The Complete Quarter Start Formula
Breaking it down piece by piece
The Complete Formula
Full formula:
D - DAY(D) + 1
- (MIN(MOD(MONTH(D) - 1, 3), 1) × DAY(D - DAY(D)))
- (MAX(MOD(MONTH(D) - 1, 3) - 1, 0) ×
DAY(D - DAY(D) - DAY(D - DAY(D))))
We'll break this into four components:
- ⓵ Anchor: D - DAY(D) + 1
- ⓶ Position: MOD(MONTH(D) - 1, 3)
- ⓷ MIN Switch: MIN(position, 1) × previous month's days
- ⓸ MAX Switch: MAX(position - 1, 0) × two months back days
Why we need this approach
The Problem:
Glide Math doesn't support IF/THEN conditional statements
The Solution:
Use multiplication with 0 (off) and 1 (on) as switches
0 × days = 0 (don't subtract anything)
1 × days = days (subtract all the days)
⓵ Component 1: Anchor to the 1st of this month
Formula:
D - DAY(D) + 1
What it does:
Gets you to day 1 of the current month by subtracting the day number
Example (August 15, 2024):
Aug 15 - 15 + 1
= August 1, 2024
Why important:
We need an anchor point. Then we subtract backwards to reach the quarter start
⓶ Component 2: Find position in quarter cycle
Formula:
MOD(MONTH(D) - 1, 3)
What it does:
Tells us where in the 3-month cycle we are: 0, 1, or 2
Returns 0 for 1st month, 1 for 2nd month, 2 for 3rd month
Example (August 15, 2024):
MONTH(Aug 15) = 8
MOD(8 - 1, 3) = MOD(7, 3) = 1
Position = 1 (2nd month of quarter)
Why this works:
Quarters repeat every 3 months, so MOD always gives 0, 1, or 2
This pattern works for all quarters, all years, forever
Visualizing the gap: Stepping back through previous months
Case 1: Position 0 - Already at quarter start
Case 2: Position 1 - Step back 1 month to reach July 1st
Case 3: Position 2 - Step back 2 months to reach July 1st
Now we handle all three positions with switches
Case 1: Position = 0 (First month of quarter)
Example: January 15, 2024
Why: Already at quarter start, nothing to subtract
MIN Switch:
MIN(0, 1) = 0
Don't subtract 1 month's days
0 × 31 days = 0
MAX Switch:
MAX(-1, 0) = 0
Don't subtract 2 months' days
0 × days = 0
Result: January 1 (no subtraction)
Both switches OFF → 0 + 0 = 0 days subtracted total
Case 2: Position = 1 (Second month of quarter)
Example: August 15, 2024
Why: Subtract 1 month to reach quarter start
MIN Switch:
MIN(1, 1) = 1 ✓
Activate
1st month back: July
July has 31 days
1 × 31 = 31 days
MAX Switch:
MAX(0, 0) = 0
Don't use
(not in 3rd month)
No 2nd month back subtraction
0 × days = 0
Result: August 1 - 31 days = July 1, 2024
MIN ON (31 days), MAX OFF (0 days) → 31 days subtracted total
Case 3: Position = 2 (Third month of quarter)

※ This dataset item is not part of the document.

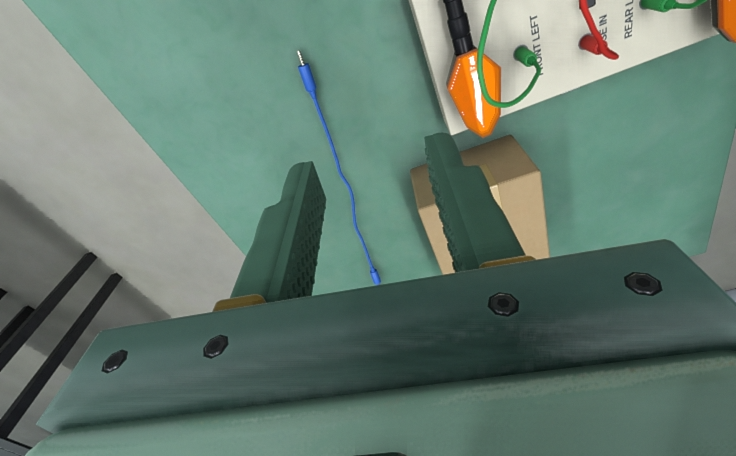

Example: September 15, 2024
Why: Subtract 2 months to reach quarter start
MIN Switch:
MIN(2, 1) = 1 ✓
Activate
1st month back: August
August has 31 days
1 × 31 = 31 days
MAX Switch:
MAX(1, 0) = 1 ✓
Activate
2nd month back: July
July has 31 days
1 × 31 = 31 days
Result: September 1 - 31 - 31 = July 1, 2024
MIN ON (31 days), MAX ON (31 days) → 62 days subtracted total
Both switches activate because we need to go back 2 months
The Magic: How DAY() calculates month lengths automatically
This is why the formula handles leap years without special cases
DAY(D - DAY(D)) → Get days in previous month
D - DAY(D) lands on last day of previous month
For Aug 15: Aug 15 - 15 = July 31 (last day of July)
DAY(July 31) = 31 (tells us July has 31 days)
Automatically works for Feb (28/29), 30-day months, etc. No special cases!
DAY(D - DAY(D) - DAY(D - DAY(D))) → Get days 2 months back
Start: Last day of previous month
Subtract all its days → Last day of month before that
For Sep 15: July 31 - 31 days = June 30 (last day of June)
DAY(June 30) = 30 (tells us June has 30 days)
Works across year boundaries and all leap years automatically!